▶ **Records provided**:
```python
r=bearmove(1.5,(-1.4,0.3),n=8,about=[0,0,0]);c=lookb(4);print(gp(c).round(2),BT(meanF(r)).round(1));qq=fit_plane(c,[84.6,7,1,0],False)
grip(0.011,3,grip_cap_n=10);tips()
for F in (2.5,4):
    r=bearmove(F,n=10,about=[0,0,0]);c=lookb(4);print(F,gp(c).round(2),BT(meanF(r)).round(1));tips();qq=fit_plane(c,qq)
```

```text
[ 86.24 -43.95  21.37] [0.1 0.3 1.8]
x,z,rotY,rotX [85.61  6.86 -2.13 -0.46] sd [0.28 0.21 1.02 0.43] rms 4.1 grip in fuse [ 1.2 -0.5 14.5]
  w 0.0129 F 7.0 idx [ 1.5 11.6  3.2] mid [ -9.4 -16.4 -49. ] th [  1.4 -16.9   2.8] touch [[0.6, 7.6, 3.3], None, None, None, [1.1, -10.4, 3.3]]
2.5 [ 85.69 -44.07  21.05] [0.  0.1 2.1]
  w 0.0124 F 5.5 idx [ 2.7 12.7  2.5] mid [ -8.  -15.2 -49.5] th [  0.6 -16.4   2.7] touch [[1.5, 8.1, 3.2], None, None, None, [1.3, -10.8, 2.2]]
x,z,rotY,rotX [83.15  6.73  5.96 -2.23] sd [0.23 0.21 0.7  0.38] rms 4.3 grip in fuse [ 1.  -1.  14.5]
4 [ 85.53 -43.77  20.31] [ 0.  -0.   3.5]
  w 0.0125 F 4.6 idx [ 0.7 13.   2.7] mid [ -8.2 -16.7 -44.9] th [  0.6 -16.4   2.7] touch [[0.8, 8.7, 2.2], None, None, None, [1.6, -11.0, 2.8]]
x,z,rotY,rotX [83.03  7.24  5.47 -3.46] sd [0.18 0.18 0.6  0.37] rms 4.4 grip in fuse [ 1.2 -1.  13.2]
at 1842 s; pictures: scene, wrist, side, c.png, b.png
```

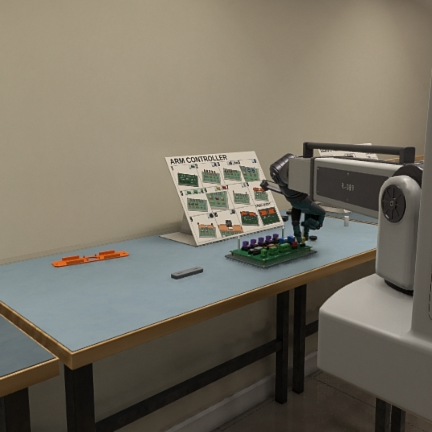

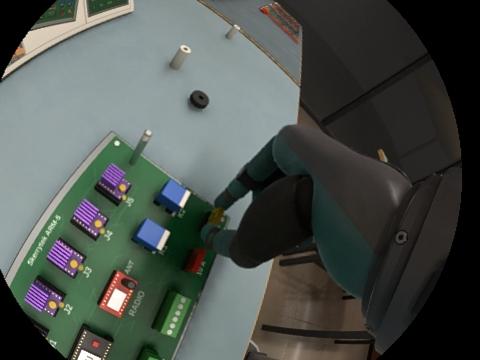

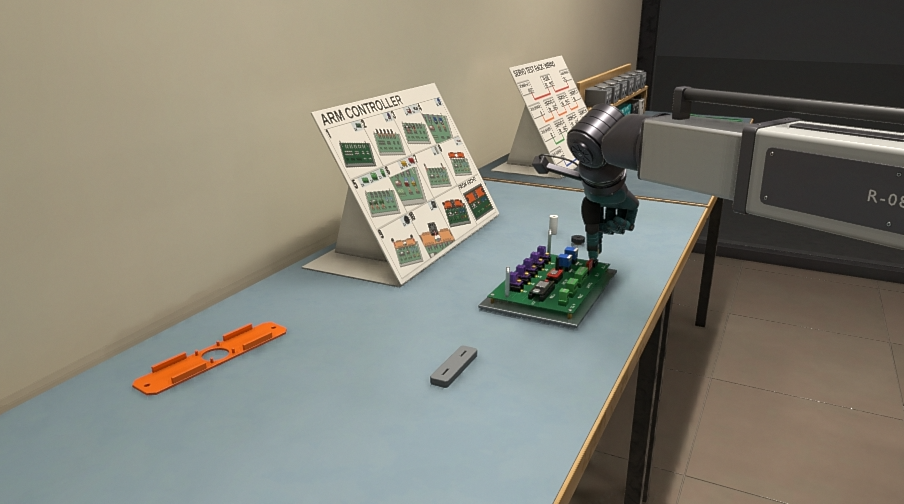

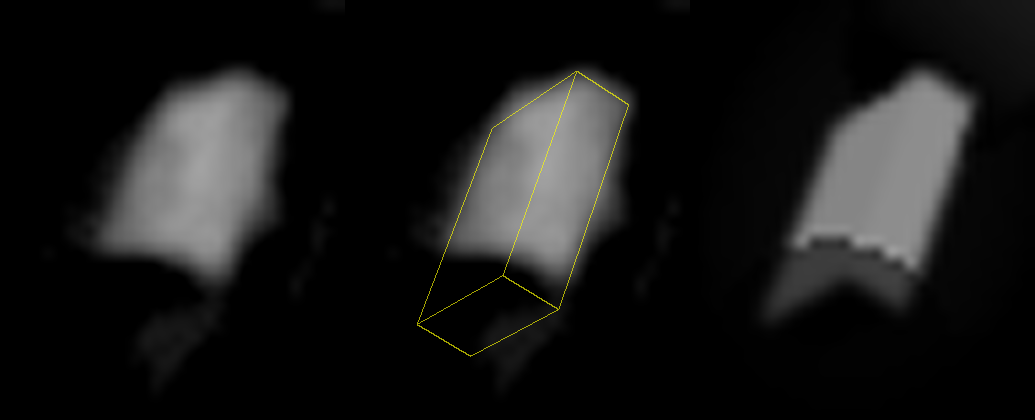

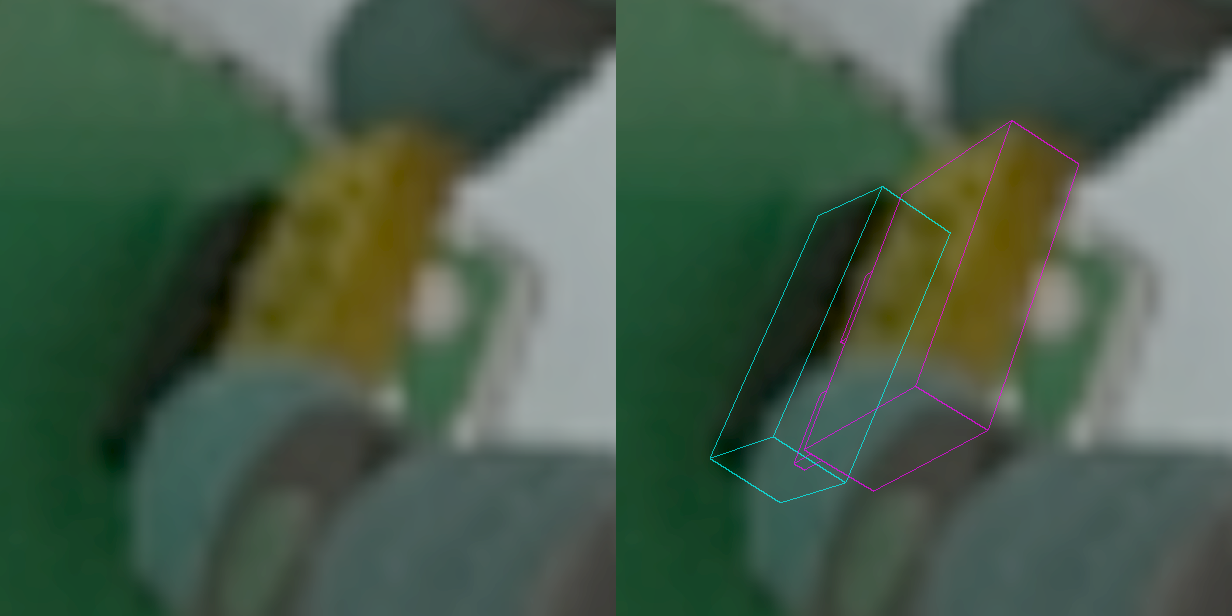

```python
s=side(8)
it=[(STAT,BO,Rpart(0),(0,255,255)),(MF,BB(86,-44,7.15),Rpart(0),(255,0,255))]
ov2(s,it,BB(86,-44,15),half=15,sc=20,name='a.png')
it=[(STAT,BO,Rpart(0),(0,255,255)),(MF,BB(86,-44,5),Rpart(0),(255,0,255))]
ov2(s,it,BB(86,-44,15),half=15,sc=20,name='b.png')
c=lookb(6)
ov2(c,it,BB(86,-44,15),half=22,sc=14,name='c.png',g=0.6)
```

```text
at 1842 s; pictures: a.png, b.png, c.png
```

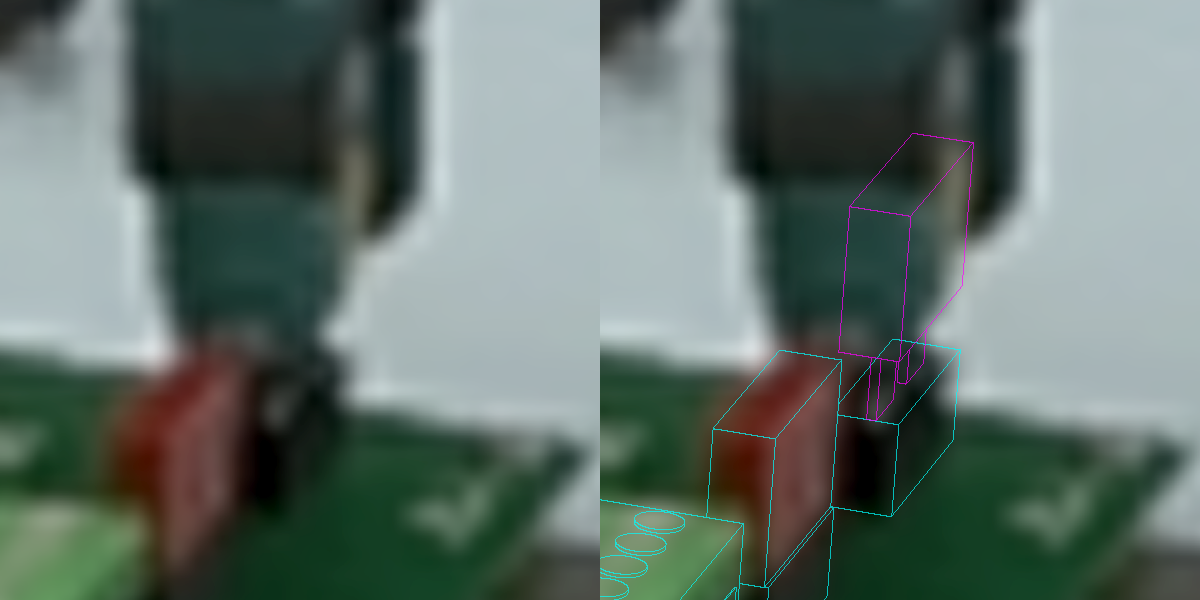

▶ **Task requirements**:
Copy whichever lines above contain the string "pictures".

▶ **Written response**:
at 1842 s; pictures: scene, wrist, side, c.png, b.png
at 1842 s; pictures: a.png, b.png, c.png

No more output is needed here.